Os docentes envolvidos na organização do protesto afirmam tratar-se de "um movimento de professores que visa fortalecer a Educação" cuja adesão é "livre e individual". Luís Sottomaior Braga, um dos proponentes do apelo, afirma ao "DN" que esta iniciativa é "um passo necessário para revelar a grande ilusão que é o ensino à distância". "Num processo desses, os recursos tecnológicos são essenciais e, na verdade, apesar de todas as ilusões que são passadas para a opinião pública, os donos do equipamento são os professores. O governo não fez, e teve tempo, o essencial", destaca o docente referindo que a iniciativa "tem tido reações muito positivas ao fim de poucas horas de divulgação".

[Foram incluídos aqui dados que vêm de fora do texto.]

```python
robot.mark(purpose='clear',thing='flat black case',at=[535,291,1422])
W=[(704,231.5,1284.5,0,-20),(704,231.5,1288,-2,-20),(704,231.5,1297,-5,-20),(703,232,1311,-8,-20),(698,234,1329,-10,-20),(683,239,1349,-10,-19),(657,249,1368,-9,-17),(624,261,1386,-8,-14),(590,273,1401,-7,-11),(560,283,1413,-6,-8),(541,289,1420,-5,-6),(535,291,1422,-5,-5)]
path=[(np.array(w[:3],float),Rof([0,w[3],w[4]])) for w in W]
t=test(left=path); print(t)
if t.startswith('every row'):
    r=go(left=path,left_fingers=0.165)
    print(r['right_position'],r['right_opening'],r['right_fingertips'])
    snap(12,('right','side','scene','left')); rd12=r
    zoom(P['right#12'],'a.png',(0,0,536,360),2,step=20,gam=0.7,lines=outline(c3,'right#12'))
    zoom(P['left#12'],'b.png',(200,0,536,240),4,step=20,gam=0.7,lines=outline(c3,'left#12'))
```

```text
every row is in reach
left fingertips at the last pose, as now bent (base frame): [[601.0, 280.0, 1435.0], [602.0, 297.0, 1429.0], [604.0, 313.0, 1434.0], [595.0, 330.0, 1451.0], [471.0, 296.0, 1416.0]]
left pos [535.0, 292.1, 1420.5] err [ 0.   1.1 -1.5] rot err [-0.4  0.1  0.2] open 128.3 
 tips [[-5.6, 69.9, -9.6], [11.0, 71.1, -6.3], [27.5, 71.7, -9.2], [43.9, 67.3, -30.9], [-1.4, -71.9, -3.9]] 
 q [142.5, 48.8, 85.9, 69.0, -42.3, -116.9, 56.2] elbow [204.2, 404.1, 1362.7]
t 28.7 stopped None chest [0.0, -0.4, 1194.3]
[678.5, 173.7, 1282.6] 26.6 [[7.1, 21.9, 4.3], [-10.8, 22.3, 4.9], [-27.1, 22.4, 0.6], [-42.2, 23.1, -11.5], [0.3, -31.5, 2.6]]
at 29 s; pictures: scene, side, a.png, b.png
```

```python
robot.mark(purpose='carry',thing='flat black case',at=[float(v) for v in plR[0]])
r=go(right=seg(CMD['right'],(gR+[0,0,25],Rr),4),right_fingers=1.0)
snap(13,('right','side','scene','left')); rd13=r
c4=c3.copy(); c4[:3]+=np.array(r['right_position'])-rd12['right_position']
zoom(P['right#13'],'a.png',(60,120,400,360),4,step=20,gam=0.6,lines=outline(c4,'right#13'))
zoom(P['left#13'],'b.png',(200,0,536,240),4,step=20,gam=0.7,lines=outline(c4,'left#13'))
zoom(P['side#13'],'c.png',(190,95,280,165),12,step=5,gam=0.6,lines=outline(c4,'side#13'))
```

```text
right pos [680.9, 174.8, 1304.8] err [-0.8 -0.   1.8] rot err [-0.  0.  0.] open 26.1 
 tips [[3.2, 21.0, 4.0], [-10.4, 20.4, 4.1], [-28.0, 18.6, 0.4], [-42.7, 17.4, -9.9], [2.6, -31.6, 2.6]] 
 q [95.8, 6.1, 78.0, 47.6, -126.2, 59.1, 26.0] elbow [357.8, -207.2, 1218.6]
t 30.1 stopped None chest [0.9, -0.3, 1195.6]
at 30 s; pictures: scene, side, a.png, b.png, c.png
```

Segundo o "DN", os responsáveis pelo manifesto acusam ainda o Ministério de Educação de "mentiras e desconsideração" num "nível insuportável" e reivindicam problemas que, de acordo com os docentes, se arrastam há 15 anos. "Questões de salário e de respeito pela carreira, condições de trabalho, horários, aposentação, concursos, tratamento dos contratados, avaliação, falta de recursos para os alunos e más condições de trabalho para os assistentes operacionais, imagem pública da classe e sua degradação pelas mentiras junto da opinião pública", são alguns dos pontos da lista de problemas que justificam o manifesto.